Bell’s Palsy: Comes like a thief in the night

It can happen to anyone. You wake up and you already feel that something is not quite right. Then you look in the mirror and you’re scared shitless. The sagging face makes you suspect that you may have had a brain hemorrhage. Your GP will refer you to an ENT doctor with the diagnosis of ‘Bell’s palsy’. A disease that is known to come like a thief in the night…

What is Bell’s palsy?

Bell’s palsy is a paralysis of the facial muscles. This is due to a disorder of the facial nerve. This nerve is responsible, among other things, for controlling the muscles involved in facial expression. In addition, this nerve is also important in tasting taste on certain parts of the tongue.
The nerve runs through a narrow and long canal in the skull, past the internal auditory organ, the middle ear and finally through the parotid gland.

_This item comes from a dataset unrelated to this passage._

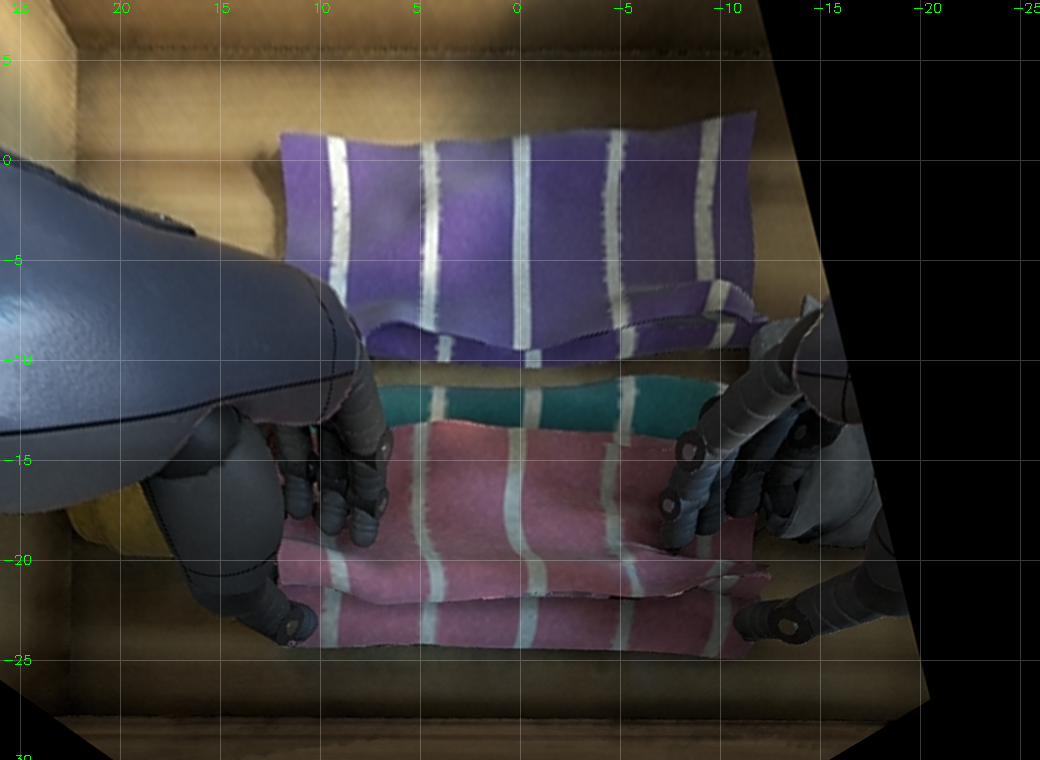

If the nerve swells, there will be insufficient space in the canal and it could become damaged.
How do you get it?
To date, it has not yet been proven, or at least not determined with certainty, what causes Bell’s palsy. The herpes simplex virus type 1 is believed to play a role. This same virus is also responsible for cold sores. Usually you have been carrying it with you for some time without knowing it. It often turns at a certain unexpected moment, possibly after a stressful situation or sometimes after major temperature changes. This can cause inflammation in the facial nerve. This will cause the nerve to swell and cause loss of function.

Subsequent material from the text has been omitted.